Ein Smartphone, um dabei zu sein

Auch dem Vater Carsten Keuchel ging das so. "Unser Kind hat beim Schulwechsel sofort gesehen, dass die neuen Freunde schon Smartphones haben." Seine Tochter habe argumentiert, dass sich alle in Gruppen organisieren und sich auch darüber verabreden würden. Das sei wichtig, weil sie ja noch nicht so viele Leute kennen würde. "Und dann haben wir als Eltern gesagt, wir wollen sie ja nicht ausschließen."

Wer will schon Schuld sein an der sozialen Isolation seines Kindes? Also wurde das Handy angeschafft. Aber der kostbare Besitz war an vorher ausgehandelte Bedingungen geknüpft. "Die Regeln sollten sein: Wir gucken jederzeit rein. Wir schauen, was du da machst", sagt Keuchel. Das sei aber nur ein guter Vorsatz gewesen. Schnell hätten die Eltern gemerkt, dass das mit der Kontrolle nicht so ganz einfach ist. "Sie hat das für sich ziemlich schnell als ihr Werkzeug erkannt und hat nachher auch ihren eigenen Sperrcode ans Handy gemacht. Immer wieder gab es lange Streits, dass sie uns das Smartphone hergibt", berichtet der Vater.

Das liebste Spielzeug

Medienpädagogin Katrin Viertel erklärt das innige Verhältnis vieler Kinder zu ihrem Smartphone so: "Dieses Gerät ist - nach der tragbaren Spielekonsole oder einem MP3-Player - ein Gerät, das dem Kind alleine gehört." Sie habe das Gefühl, dass Eltern häufig der Ansicht seien, das Smartphone habe den Ärger in ihre Familie getragen. Sie würden dabei völlig ignorieren, dass in ihrer eigenen Jugend die Auseinandersetzungen genau dieselben gewesen seien. "Es geht um Selbstbestimmung, um Abgrenzung", sagt die Expertin.

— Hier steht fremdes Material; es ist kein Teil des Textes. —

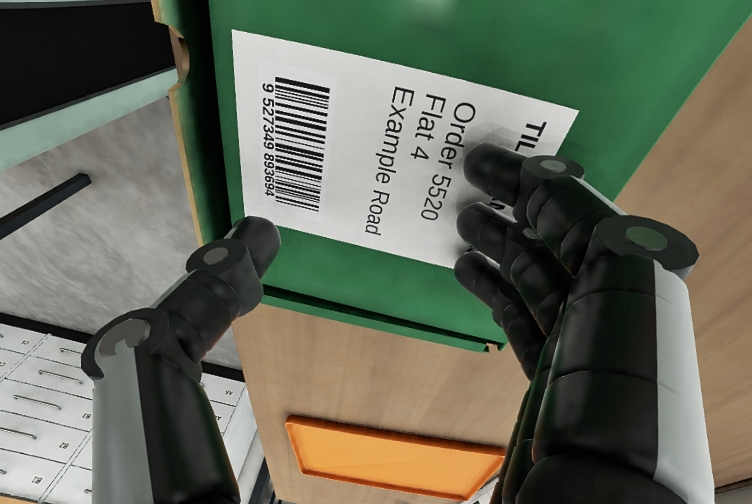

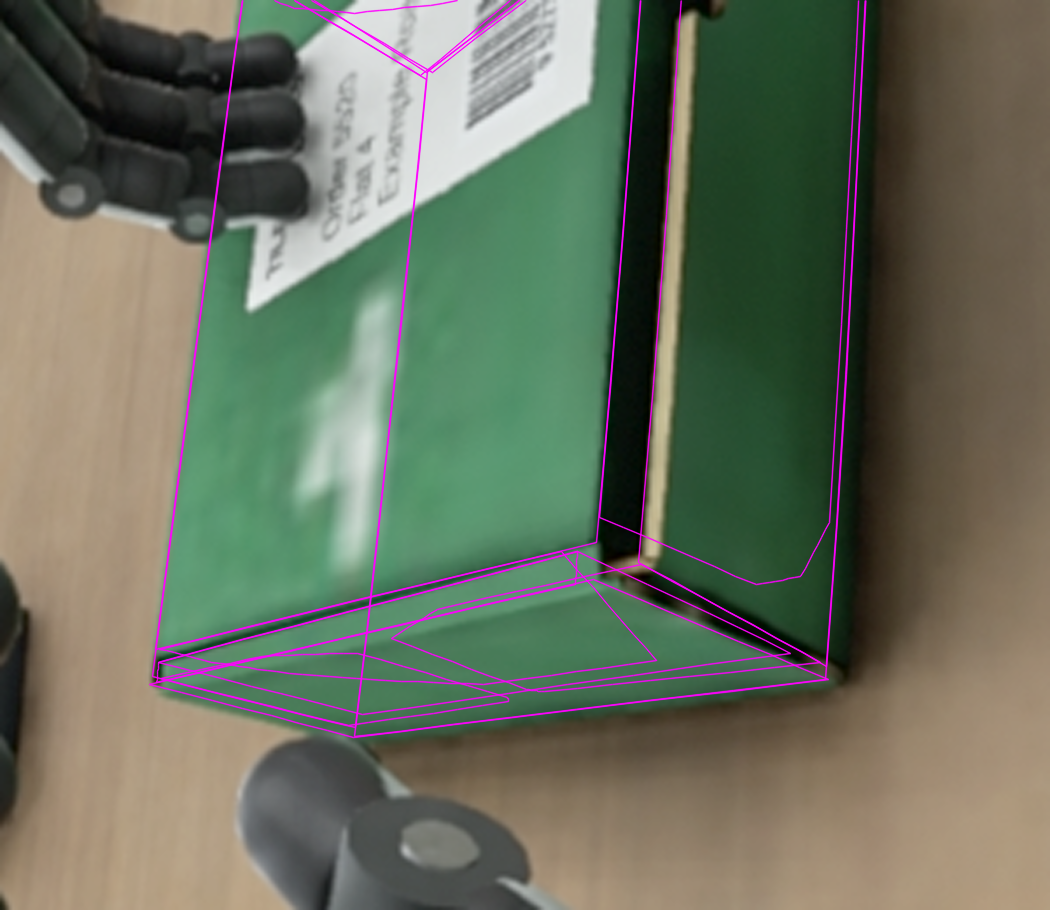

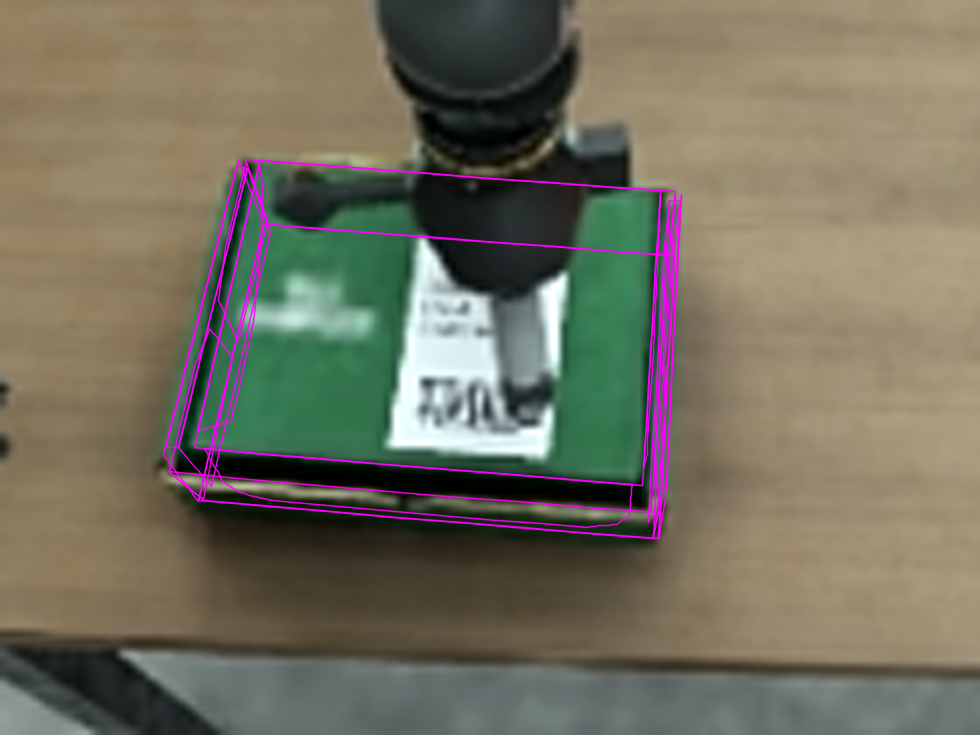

Damit der Familienfrieden dennoch gewahrt bleibt, empfiehlt Viertel einen Smartphone-Knigge: "Was sich als praktikabel erwiesen hat, ist eine einfache Regel: Wenn Du ins Bett gehst, schläft das Handy in der Küche." Ebenfalls sehr empfehlen könne sie, dass das Gerät beim Essen nicht am Tisch ist. Das gelte dann aber auch für die Eltern und nicht nur für die Kinder.

Eltern sind Vorbilder

Denn natürlich erliegen nicht nur Kinder und Jugendliche den Verlockungen der digitalen Möglichkeiten. Eine norwegische Studie besagt: Jedes fünfte Kind im Großraum Oslo fühlt sich zu wenig von den Eltern beachtet, weil diese sich ständig mit ihrem Smartphone beschäftigen.

Für Medienpädagogin Viertel steht fest: Kinder ahmen das Verhalten ihrer Eltern nach. Auch was die Smartphone-Nutzung angeht. "Wenn man selber es nicht schafft, auch nur drei Minuten auf den Bus zu warten, ohne sein Handy in der Hand zu haben, dann muss man sich nicht wundern, wenn die Kinder das genauso machen."